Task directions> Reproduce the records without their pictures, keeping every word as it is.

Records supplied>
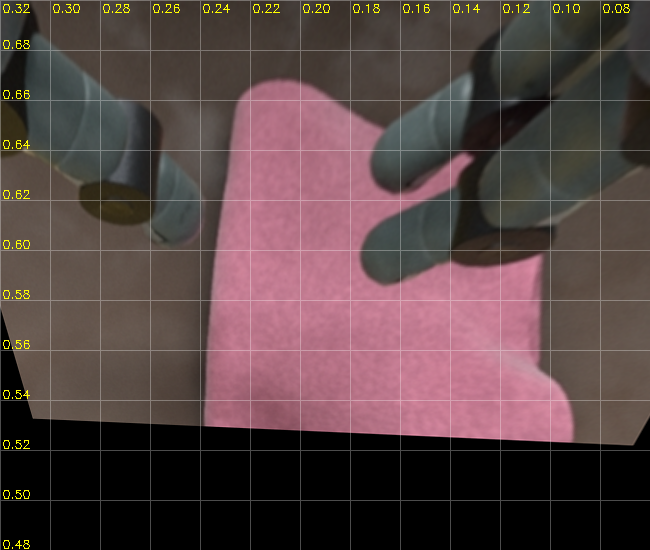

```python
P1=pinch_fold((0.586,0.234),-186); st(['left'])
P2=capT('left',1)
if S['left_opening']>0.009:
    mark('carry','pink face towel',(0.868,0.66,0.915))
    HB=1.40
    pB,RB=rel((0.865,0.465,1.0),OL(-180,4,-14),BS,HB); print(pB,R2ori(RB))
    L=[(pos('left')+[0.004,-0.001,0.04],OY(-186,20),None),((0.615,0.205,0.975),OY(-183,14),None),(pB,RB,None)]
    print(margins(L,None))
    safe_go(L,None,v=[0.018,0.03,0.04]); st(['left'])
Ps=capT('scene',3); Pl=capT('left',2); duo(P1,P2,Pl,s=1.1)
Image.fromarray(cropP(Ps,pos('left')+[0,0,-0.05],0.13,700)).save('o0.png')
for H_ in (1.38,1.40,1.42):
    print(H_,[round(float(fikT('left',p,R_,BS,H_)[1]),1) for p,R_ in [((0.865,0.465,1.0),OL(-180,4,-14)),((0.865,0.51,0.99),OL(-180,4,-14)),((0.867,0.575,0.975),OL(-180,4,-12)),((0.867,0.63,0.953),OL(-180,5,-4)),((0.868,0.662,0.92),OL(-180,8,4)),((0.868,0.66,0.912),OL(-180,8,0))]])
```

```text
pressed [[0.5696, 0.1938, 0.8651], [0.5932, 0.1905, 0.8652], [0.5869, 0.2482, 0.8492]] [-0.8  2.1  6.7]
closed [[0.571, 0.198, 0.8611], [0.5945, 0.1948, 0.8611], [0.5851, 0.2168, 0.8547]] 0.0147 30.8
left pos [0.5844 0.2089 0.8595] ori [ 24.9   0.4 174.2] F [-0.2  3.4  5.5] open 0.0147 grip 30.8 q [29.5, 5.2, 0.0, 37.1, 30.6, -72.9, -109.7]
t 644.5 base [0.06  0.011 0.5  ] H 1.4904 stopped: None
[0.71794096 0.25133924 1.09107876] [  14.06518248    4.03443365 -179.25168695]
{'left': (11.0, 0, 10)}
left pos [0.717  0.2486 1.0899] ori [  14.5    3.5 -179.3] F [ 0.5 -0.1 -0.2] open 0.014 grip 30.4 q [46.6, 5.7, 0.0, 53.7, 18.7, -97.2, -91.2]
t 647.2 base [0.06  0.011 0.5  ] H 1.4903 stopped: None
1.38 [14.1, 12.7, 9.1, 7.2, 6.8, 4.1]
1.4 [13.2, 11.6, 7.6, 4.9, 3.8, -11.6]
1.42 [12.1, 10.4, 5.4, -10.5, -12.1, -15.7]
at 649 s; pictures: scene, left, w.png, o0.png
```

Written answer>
```python
P1=pinch_fold((0.586,0.234),-186); st(['left'])
P2=capT('left',1)
if S['left_opening']>0.009:
    mark('carry','pink face towel',(0.868,0.66,0.915))
    HB=1.40
    pB,RB=rel((0.865,0.465,1.0),OL(-180,4,-14),BS,HB); print(pB,R2ori(RB))
    L=[(pos('left')+[0.004,-0.001,0.04],OY(-186,20),None),((0.615,0.205,0.975),OY(-183,14),None),(pB,RB,None)]
    print(margins(L,None))
    safe_go(L,None,v=[0.018,0.03,0.04]); st(['left'])
Ps=capT('scene',3); Pl=capT('left',2); duo(P1,P2,Pl,s=1.1)
Image.fromarray(cropP(Ps,pos('left')+[0,0,-0.05],0.13,700)).save('o0.png')
for H_ in (1.38,1.40,1.42):
    print(H_,[round(float(fikT('left',p,R_,BS,H_)[1]),1) for p,R_ in [((0.865,0.465,1.0),OL(-180,4,-14)),((0.865,0.51,0.99),OL(-180,4,-14)),((0.867,0.575,0.975),OL(-180,4,-12)),((0.867,0.63,0.953),OL(-180,5,-4)),((0.868,0.662,0.92),OL(-180,8,4)),((0.868,0.66,0.912),OL(-180,8,0))]])
```

```text
pressed [[0.5696, 0.1938, 0.8651], [0.5932, 0.1905, 0.8652], [0.5869, 0.2482, 0.8492]] [-0.8  2.1  6.7]
closed [[0.571, 0.198, 0.8611], [0.5945, 0.1948, 0.8611], [0.5851, 0.2168, 0.8547]] 0.0147 30.8
left pos [0.5844 0.2089 0.8595] ori [ 24.9   0.4 174.2] F [-0.2  3.4  5.5] open 0.0147 grip 30.8 q [29.5, 5.2, 0.0, 37.1, 30.6, -72.9, -109.7]
t 644.5 base [0.06  0.011 0.5  ] H 1.4904 stopped: None
[0.71794096 0.25133924 1.09107876] [  14.06518248    4.03443365 -179.25168695]
{'left': (11.0, 0, 10)}
left pos [0.717  0.2486 1.0899] ori [  14.5    3.5 -179.3] F [ 0.5 -0.1 -0.2] open 0.014 grip 30.4 q [46.6, 5.7, 0.0, 53.7, 18.7, -97.2, -91.2]
t 647.2 base [0.06  0.011 0.5  ] H 1.4903 stopped: None
1.38 [14.1, 12.7, 9.1, 7.2, 6.8, 4.1]
1.4 [13.2, 11.6, 7.6, 4.9, 3.8, -11.6]
1.42 [12.1, 10.4, 5.4, -10.5, -12.1, -15.7]
at 649 s; pictures: scene, left, w.png, o0.png
```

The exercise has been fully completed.